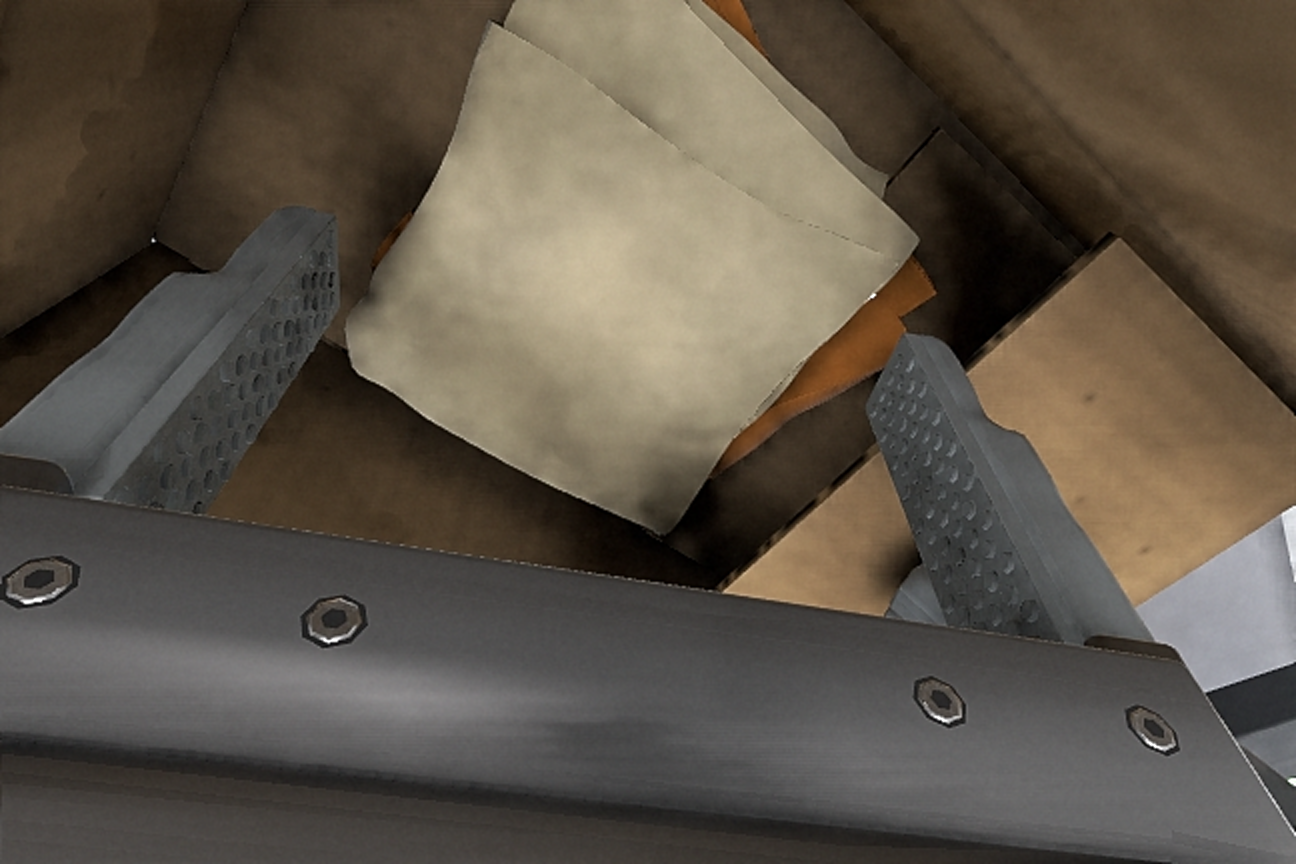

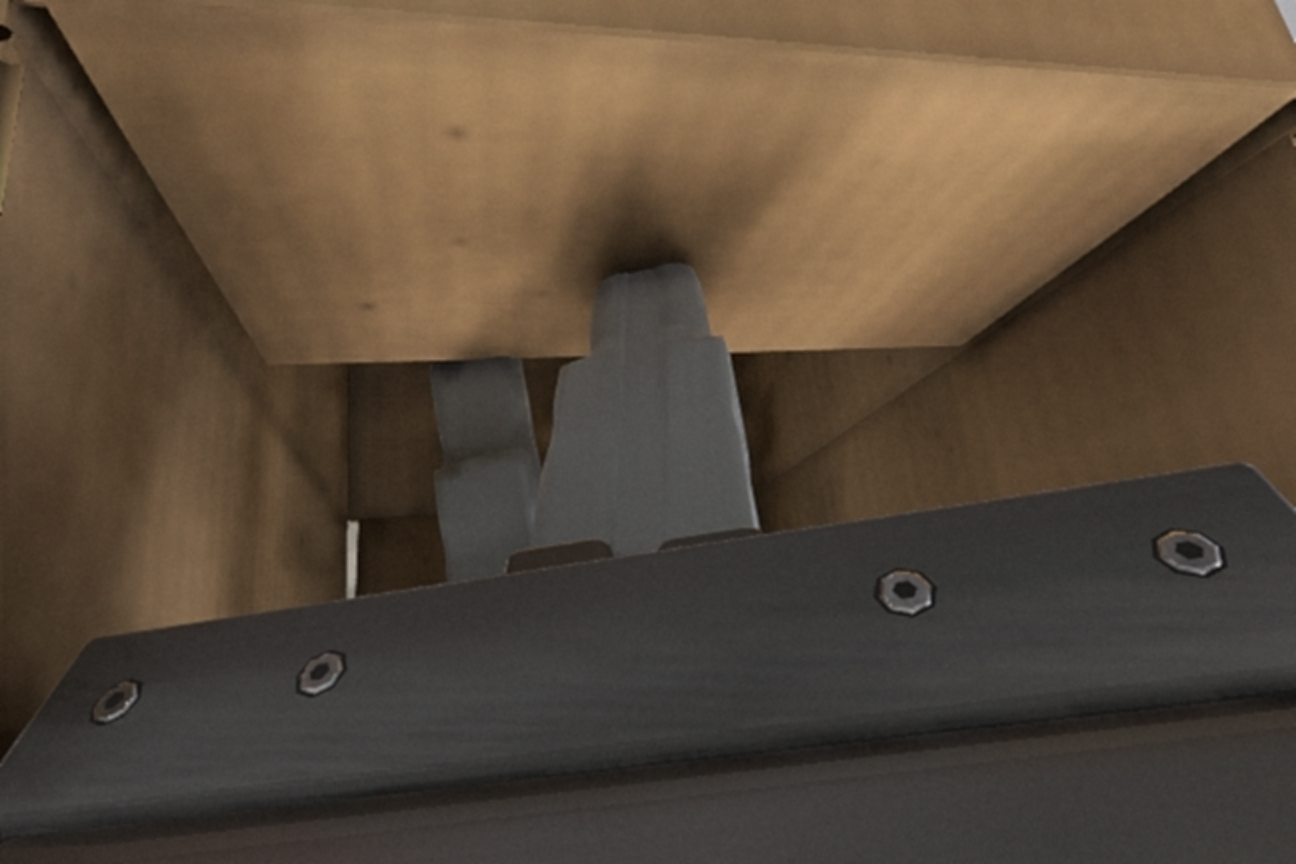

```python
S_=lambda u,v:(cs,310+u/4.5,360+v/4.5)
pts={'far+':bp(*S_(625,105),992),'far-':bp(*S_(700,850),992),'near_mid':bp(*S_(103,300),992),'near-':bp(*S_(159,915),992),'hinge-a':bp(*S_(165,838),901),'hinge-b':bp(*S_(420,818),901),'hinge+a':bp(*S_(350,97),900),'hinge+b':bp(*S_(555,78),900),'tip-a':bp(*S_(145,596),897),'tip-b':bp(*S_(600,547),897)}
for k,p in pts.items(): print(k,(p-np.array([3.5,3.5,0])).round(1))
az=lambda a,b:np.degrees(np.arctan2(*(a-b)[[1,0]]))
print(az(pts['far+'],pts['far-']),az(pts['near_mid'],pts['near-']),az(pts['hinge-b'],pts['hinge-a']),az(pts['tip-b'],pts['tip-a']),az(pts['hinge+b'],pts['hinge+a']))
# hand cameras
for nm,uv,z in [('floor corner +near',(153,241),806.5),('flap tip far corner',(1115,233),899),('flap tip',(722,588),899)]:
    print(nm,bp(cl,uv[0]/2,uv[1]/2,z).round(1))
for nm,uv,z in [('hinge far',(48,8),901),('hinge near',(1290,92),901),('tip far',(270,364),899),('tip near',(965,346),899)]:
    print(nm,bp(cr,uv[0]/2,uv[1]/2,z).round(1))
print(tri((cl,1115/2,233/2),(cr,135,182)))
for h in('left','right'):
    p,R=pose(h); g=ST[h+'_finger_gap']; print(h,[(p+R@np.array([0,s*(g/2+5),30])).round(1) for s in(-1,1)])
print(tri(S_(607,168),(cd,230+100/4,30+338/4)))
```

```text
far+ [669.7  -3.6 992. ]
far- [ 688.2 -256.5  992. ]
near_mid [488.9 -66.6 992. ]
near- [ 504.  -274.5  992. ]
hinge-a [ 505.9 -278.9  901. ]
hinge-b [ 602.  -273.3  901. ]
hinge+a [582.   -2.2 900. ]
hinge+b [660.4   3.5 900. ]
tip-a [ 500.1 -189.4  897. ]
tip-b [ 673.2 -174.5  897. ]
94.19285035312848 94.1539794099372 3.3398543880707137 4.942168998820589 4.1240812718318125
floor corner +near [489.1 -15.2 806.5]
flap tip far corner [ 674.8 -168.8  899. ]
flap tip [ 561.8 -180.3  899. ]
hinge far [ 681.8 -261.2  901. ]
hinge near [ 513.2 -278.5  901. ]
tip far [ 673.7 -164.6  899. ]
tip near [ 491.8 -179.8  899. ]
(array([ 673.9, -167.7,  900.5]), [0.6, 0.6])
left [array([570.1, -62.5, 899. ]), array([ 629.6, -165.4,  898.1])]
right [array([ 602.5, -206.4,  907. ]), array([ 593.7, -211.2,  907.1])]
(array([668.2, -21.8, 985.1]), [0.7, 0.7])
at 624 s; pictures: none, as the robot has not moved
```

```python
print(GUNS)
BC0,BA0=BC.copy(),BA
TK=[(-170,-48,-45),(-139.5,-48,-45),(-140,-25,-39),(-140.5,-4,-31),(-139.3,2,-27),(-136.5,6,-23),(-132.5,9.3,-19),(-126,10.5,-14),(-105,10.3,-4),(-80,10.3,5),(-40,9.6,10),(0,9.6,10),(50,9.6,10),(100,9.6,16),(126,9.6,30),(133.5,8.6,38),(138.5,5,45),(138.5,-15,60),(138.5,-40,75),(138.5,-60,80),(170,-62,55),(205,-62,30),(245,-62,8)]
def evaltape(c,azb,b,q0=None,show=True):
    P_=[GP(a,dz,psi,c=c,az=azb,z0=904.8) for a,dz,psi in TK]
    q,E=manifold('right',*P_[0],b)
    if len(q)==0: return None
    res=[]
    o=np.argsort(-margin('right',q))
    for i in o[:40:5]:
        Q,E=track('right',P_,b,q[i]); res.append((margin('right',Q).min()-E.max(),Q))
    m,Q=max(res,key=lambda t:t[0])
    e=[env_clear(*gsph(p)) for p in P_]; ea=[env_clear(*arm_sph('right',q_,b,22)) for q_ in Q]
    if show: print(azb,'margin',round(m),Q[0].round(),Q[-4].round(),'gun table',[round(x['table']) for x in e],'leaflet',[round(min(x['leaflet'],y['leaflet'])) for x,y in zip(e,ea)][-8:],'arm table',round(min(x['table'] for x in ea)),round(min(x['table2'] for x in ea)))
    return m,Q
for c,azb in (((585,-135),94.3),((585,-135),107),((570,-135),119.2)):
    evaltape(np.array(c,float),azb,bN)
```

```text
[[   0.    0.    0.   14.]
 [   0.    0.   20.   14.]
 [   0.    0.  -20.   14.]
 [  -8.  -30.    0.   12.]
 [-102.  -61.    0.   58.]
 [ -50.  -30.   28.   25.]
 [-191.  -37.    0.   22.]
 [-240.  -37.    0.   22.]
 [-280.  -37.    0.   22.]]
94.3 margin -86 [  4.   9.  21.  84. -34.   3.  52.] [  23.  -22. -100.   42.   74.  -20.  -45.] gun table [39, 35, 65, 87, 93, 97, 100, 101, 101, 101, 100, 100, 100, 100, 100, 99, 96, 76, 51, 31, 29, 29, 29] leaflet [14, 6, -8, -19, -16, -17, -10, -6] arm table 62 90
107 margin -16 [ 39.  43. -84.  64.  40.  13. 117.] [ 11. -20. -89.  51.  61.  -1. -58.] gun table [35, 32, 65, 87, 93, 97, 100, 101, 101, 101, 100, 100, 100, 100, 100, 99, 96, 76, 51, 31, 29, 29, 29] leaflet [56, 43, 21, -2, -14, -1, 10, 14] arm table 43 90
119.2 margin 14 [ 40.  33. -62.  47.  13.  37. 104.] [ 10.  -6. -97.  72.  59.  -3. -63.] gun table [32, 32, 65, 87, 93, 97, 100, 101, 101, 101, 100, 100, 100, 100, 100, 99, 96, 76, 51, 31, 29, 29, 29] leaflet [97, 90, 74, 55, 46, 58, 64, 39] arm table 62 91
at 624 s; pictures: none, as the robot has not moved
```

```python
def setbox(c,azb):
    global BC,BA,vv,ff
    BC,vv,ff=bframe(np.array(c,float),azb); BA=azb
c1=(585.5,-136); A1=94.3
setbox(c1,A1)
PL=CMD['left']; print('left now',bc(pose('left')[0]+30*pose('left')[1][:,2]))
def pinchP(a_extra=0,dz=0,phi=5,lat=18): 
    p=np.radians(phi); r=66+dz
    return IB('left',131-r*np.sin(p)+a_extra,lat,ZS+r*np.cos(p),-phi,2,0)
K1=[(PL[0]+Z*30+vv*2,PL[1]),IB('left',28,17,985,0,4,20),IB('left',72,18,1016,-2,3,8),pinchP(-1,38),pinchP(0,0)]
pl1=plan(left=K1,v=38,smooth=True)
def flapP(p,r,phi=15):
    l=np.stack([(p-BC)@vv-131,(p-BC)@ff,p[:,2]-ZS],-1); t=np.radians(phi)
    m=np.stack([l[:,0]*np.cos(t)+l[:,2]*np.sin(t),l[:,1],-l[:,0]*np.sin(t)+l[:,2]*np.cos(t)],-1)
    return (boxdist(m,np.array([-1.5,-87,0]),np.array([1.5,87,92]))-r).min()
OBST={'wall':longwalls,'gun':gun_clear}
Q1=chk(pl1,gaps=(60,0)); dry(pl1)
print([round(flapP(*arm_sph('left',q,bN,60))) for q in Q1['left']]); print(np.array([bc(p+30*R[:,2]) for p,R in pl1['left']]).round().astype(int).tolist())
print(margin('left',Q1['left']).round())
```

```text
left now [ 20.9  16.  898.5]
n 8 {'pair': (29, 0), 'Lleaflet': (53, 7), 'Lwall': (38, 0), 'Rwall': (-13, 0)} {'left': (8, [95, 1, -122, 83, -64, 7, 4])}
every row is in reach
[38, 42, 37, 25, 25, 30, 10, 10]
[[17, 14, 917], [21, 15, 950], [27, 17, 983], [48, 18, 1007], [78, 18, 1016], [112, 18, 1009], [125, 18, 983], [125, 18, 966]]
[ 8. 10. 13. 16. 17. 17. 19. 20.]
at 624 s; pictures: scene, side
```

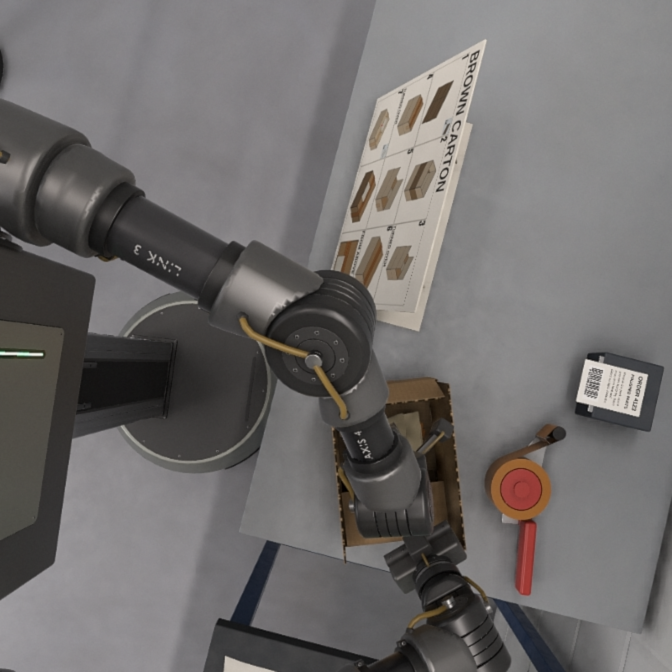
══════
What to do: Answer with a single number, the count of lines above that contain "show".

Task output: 2